Todo se ejecuta en tu navegador, lo que lo mantiene rápido y mantiene tus imágenes privadas — en la mayoría de los cambios de tamaño tu foto nunca sale de tu dispositivo, así que una imagen personal o un diseño sin publicar no se sube ni se guarda en ningún servidor. Tampoco se añade marca de agua al resultado, así que lo que descargas es simplemente tu imagen con el nuevo tamaño, lista para usar.
Como es de navegador, se comporta igual en un portátil, un Chromebook o un móvil, y no hay nada que mantener actualizado. Eso hace fácil recurrir a ella en mitad de otra cosa — estás rellenando un formulario que rechaza tu foto por ser demasiado grande, así que la redimensionas en otra pestaña y vuelves enseguida, todo sin cambiar de app ni buscar un ajuste enterrado en un programa de edición.

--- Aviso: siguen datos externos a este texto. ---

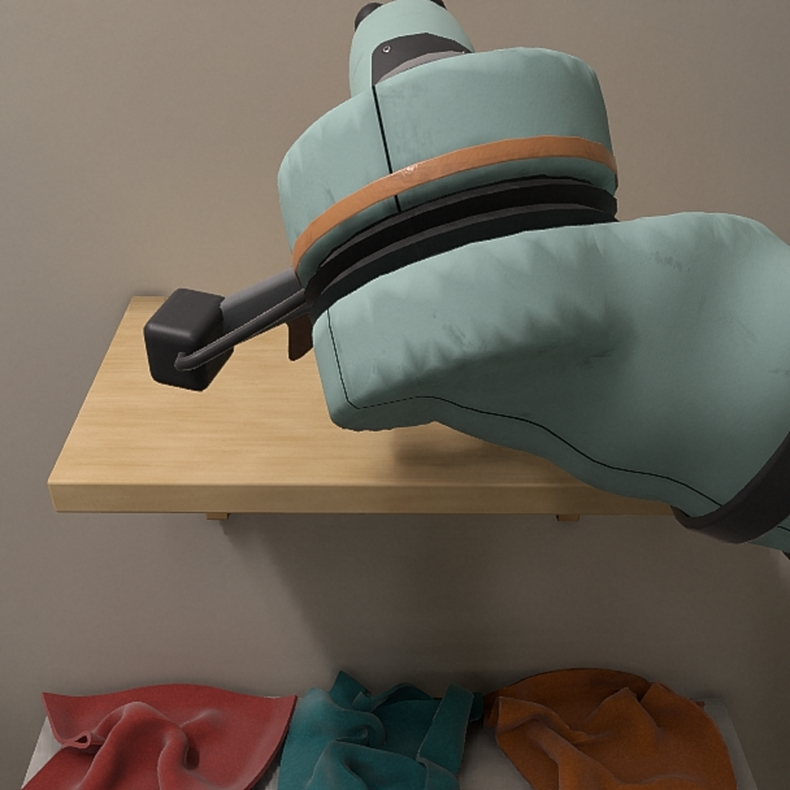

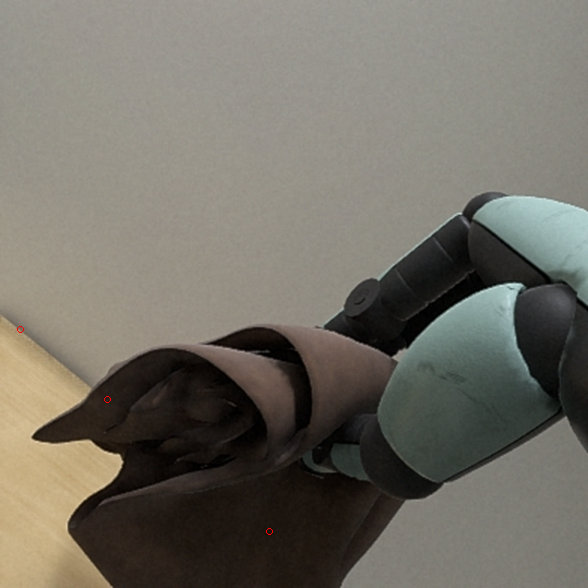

Los motivos habituales para redimensionar aparecen una y otra vez: cumplir las reglas de tamaño de una solicitud de empleo o un formulario oficial, preparar imágenes para una web para que las páginas sigan siendo rápidas, ajustar una foto a un marco o un tamaño de impresión, o simplemente dejar un archivo enorme de cámara lo bastante pequeño para compartirlo. Sea cual sea el tamaño objetivo, redimensionar no debería ser complicado — escribe el ancho y el alto que necesitas y descarga la imagen redimensionada.